Post Number: 3561
|Posted on Saturday, June 23, 2012 - 03:27 am: |
How little they understand and how fast they forget.
Here a nice small part of an interview in cycling news.
" "Early in my career, it was hard," said Batty upon looking back. "I went from racing out of the back of our family van from weekend to weekend and then in 2009, I signed with my first pro team. That was a really big challenge. I went from having not much to everything and the added pressure at the age of 21 was a lot to take on. It was too much at the time - I crumbled."
Batty noted that being patient is one of the hardest and most difficult things to do as an athlete.
She was initially inspired to race by her brothers and wanting to stay social at the mountain bike events. Eventually all those events led to me just craving to race. I rode with my family for so long that it wasn't a hard transition but something I had to do, I wanted to so bad."

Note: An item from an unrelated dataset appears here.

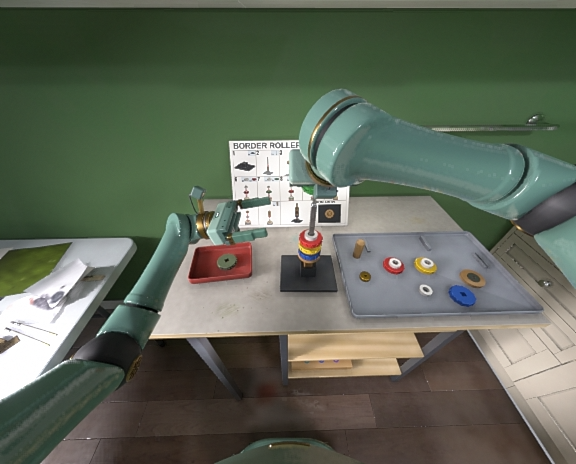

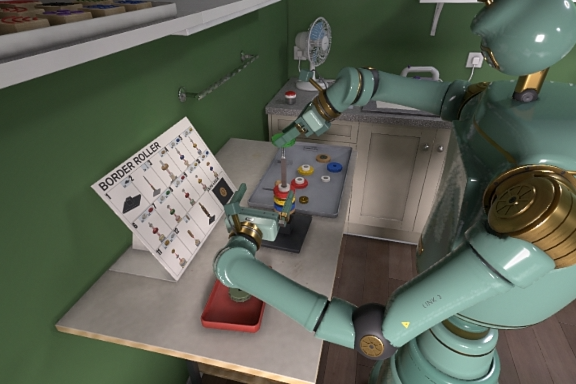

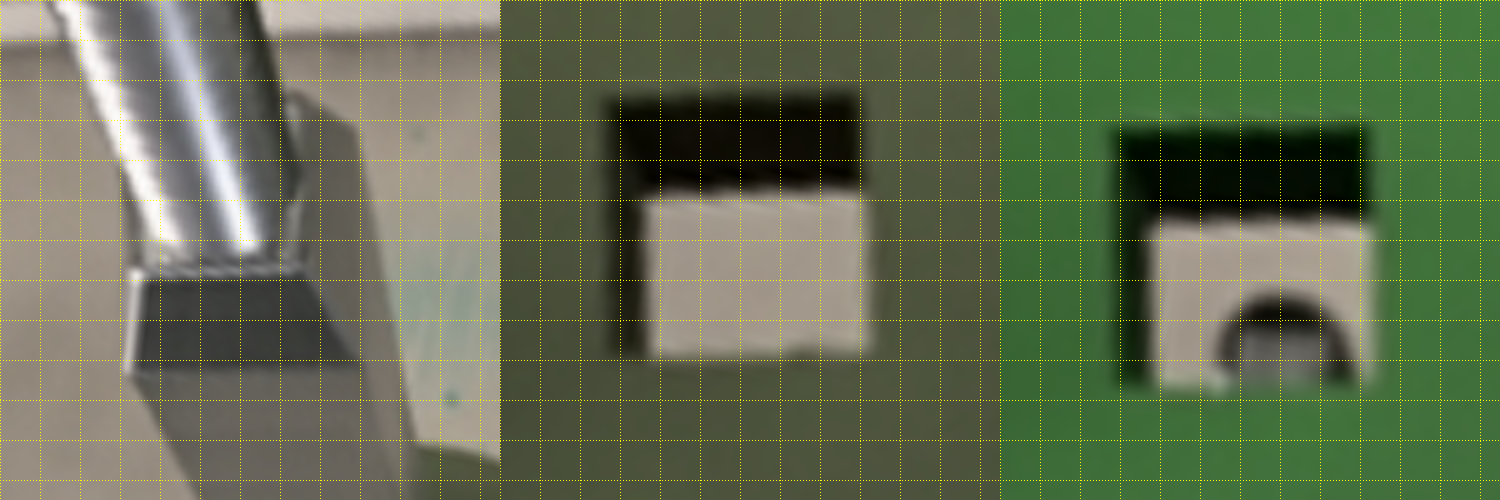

Batty is part of a larger trend of Canadians getting better and better at cycling. "The rise of cycling has been fueled with great motivators and inspirations along the way," she said. "People like Steve Bauer, Curt Harnett, Lori Ann Muenzer, Chrissy Redden and of course Clara Hughes. I think successful athletes breed other successful athletes. That's why I think it's still important to show up to the local races, this way kids can think that I am no different and just as much normal as they are. It makes the dream look realistic and achievable!"
The ultimate and single ultimate reason why Emily is there where she is is :
1. Genetic ( Parents) and initially 5 - 10 years of basic structural training.
Same is true for a part of her fiances results and ability .
Where did they got that, who avoided burn out and who set the base line for a possible successful carrier in this sport .
The development coach and the only guy in that picture who does not get named in the story
Why is that ?
The reason is simple: The developpment structural plan is not spectacular .No it is often annoying as the coach holds them back from racing and going from winning to winning. It is , where the difference is between a structural development program for health and a functional developpment for victory in an early carrier.
The training concept her developpment coach did improved the structural health and with it values like cardiac output, muscle mitochondrial density and respiratory parts.
Nevertheless the old idea of VO2 max = CO x a-v O2 difference is exactly that .
heart and respiration supporting oxygen exchange once the structure is there.
So all the congratulation here really should go to one guy only and that is
So congratulation Steve for that great work you did. Don't worry it is what it is . little knowledge and lot's of noise, once they go to the top.
Post Number: 28
|Posted on Saturday, June 23, 2012 - 03:39 am: |
Thanks Juerg - we all feel the same way about you!
As Buffalo Springfield said, "there's something happening here"
Post Number: 529
|Posted on Saturday, June 23, 2012 - 10:27 am: |
I had a chance to meet Emily a few years at a course we ran to help the next generation of coaches learn some of the many things Juerg as been sharing with us all over the years. At the same time, I had some long discussions with Steve Neal, who remains one of the most influential coaches in the history of Ontario mountain biking. It fascinated me that many of the very strong riders he worked with had trouble recognizing the positive influence he payed in their development. As Juerg says, perhaps his influence was not "flashy" enough to be seen for how successful it was. Steve's personal adaptation of ideas that Juerg introduced him to over 15 years ago, are still bearing fruit, and that is a tribute to both Steve Neal and to Juerg Feldmann. Thank you both for your contributions to Canadian Cycling.